All reviews of published articles are made public. This includes manuscript files, peer review comments, author rebuttals and revised materials. Note: This was optional for articles submitted before 13 February 2023.
Peer reviewers are encouraged (but not required) to provide their names to the authors when submitting their peer review. If they agree to provide their name, then their personal profile page will reflect a public acknowledgment that they performed a review (even if the article is rejected). If the article is accepted, then reviewers who provided their name will be associated with the article itself.
Dear authors,
I am happy to let you know that i am accepting your manuscript for publication. In moving forward, production will let you know about minor revisions like punctuation or grammar. Please, be throughout in your proofreading. Also, some figures may need to be divided in two or some other solution to improve clarity and resolution, in order to properly allow readers to visualize everything in the published pdf. Many thanks and congrats!

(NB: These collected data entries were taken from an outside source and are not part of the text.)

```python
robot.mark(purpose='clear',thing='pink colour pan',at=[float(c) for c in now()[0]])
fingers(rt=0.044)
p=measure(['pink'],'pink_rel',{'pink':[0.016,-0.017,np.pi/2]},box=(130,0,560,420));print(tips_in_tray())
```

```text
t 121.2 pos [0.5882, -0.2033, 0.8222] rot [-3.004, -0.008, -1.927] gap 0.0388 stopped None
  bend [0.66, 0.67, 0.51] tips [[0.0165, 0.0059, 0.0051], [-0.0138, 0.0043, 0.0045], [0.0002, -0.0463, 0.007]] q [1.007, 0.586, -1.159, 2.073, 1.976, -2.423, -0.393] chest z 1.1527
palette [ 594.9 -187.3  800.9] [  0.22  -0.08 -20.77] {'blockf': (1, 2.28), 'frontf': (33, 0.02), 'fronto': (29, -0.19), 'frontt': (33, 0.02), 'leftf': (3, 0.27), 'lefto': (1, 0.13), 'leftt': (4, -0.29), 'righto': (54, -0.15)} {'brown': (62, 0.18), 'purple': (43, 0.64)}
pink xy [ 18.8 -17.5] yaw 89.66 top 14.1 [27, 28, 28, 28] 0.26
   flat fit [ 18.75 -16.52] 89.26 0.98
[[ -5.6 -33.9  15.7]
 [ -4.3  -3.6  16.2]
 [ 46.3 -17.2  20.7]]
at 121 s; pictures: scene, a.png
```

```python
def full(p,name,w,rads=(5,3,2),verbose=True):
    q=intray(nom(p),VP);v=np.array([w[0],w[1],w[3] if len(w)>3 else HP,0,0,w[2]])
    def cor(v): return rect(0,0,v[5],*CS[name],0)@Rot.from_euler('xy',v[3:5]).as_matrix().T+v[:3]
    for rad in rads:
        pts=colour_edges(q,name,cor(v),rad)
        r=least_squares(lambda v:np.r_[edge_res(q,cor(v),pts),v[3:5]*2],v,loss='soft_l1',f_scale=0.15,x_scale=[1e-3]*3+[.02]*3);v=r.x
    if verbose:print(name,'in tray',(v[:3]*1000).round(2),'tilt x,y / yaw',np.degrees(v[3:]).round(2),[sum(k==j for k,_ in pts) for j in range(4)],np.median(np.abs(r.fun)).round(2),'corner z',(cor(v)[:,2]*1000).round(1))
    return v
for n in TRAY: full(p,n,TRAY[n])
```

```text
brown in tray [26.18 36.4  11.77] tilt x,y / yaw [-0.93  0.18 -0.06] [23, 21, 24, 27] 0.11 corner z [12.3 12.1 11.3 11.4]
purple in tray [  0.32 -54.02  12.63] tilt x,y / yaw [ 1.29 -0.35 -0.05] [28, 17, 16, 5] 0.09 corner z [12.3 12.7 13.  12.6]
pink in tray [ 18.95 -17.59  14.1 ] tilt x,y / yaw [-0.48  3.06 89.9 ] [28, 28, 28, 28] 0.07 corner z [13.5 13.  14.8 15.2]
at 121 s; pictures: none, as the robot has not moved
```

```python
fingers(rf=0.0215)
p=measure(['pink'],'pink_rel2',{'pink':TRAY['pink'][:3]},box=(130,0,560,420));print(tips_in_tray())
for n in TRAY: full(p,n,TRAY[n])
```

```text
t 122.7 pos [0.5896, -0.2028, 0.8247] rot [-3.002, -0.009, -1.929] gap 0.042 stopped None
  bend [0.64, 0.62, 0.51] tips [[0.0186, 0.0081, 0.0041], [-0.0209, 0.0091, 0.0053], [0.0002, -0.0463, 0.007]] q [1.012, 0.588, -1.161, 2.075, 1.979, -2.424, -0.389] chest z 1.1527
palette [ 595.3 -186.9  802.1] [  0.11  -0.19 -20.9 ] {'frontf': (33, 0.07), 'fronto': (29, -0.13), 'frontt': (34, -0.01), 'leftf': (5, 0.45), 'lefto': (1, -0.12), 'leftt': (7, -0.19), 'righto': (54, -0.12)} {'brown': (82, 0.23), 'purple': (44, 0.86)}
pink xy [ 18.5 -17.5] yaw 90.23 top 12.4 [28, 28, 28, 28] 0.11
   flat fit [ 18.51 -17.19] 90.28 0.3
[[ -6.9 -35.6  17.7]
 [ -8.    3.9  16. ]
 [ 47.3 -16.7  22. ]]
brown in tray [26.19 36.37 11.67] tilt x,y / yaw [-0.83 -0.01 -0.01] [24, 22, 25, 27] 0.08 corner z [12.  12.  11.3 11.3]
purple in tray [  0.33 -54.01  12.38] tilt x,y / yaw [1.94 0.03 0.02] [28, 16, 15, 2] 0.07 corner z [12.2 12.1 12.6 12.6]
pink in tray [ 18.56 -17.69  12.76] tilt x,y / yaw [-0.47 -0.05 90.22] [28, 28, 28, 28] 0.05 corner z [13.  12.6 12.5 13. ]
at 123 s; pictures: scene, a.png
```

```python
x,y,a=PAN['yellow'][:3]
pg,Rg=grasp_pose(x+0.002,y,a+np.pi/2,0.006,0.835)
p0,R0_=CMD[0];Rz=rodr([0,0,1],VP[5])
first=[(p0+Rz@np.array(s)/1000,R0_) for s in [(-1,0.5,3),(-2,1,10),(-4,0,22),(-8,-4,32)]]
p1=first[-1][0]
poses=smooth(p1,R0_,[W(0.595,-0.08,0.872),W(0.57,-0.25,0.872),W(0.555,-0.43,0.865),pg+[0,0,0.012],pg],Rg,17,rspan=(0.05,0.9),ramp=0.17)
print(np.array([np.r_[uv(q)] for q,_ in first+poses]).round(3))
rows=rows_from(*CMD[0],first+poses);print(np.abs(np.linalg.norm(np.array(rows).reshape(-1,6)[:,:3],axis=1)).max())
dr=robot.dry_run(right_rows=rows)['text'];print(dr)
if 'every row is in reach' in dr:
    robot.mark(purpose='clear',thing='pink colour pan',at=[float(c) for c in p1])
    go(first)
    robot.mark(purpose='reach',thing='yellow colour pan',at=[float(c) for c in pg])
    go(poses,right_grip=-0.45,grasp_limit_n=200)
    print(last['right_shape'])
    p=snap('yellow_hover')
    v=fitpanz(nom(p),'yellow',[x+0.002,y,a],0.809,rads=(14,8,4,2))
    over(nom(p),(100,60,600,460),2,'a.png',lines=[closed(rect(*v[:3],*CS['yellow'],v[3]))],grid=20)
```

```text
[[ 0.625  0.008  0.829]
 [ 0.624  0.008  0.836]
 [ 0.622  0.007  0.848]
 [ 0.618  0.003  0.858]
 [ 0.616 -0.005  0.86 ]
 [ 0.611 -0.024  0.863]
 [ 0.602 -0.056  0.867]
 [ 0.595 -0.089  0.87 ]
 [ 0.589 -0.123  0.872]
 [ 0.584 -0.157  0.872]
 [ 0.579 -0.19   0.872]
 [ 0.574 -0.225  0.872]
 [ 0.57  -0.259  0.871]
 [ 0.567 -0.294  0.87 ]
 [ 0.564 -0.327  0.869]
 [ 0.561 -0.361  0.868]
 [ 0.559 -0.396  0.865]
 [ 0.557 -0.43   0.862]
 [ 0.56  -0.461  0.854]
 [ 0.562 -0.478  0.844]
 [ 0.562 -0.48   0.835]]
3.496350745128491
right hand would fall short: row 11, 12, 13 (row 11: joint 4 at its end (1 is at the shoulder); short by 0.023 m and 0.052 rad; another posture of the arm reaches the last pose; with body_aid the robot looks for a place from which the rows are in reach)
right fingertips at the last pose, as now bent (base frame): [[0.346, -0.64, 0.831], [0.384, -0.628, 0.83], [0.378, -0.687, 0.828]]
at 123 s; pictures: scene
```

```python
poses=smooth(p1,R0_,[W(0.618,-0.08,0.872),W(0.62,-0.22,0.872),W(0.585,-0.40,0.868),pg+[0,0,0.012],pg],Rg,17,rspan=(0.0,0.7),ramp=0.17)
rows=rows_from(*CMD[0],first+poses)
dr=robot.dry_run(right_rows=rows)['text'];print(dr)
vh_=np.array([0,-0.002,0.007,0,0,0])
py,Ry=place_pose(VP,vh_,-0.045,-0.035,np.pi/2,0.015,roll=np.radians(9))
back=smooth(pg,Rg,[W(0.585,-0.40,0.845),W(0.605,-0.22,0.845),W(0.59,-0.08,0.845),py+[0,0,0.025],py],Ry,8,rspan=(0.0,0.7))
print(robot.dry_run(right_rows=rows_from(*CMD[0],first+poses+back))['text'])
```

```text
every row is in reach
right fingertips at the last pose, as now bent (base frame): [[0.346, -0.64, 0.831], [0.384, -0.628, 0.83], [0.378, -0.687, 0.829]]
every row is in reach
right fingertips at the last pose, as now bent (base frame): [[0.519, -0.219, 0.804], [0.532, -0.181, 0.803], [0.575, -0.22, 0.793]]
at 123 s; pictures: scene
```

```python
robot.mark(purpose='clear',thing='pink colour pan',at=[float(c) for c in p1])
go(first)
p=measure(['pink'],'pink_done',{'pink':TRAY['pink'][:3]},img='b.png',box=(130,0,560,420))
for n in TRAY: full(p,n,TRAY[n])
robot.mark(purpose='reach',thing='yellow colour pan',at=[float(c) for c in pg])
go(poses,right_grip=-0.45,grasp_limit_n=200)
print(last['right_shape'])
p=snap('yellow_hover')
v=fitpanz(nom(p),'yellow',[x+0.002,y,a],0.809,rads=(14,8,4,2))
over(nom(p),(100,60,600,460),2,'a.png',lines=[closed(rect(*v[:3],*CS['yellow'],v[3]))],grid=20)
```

[# PeerJ Staff Note - this decision was reviewed and approved by Paula Soares, a PeerJ Section Editor covering this Section #]
I appreciate the authors' efforts to add the detailed protocols for RNA-seq method. Although there are still many language issues making some sentences difficult to understand, I'm OK to accept the manuscript if the editor is fine with it.
no comment
no comment
Dear authors,
Many thanks for your re-submission. At this stage, I would like to know if you are able to revise and/or reply to the questions of reviewer #1 or not? I am also not happy with some answers to the reviewers, such as the answer "X company did this. ... you are responsible for the WHOLE work, so you should obtain from the company what they did. otherwise, how well equipped really are you to judge, evaluate and critically think about the data received?
Avoid "blanket statements", short neutral replies and anything just to try to quiet down the reviewers; incongruousness between manuscript and reply to reviewers are also to be avoided.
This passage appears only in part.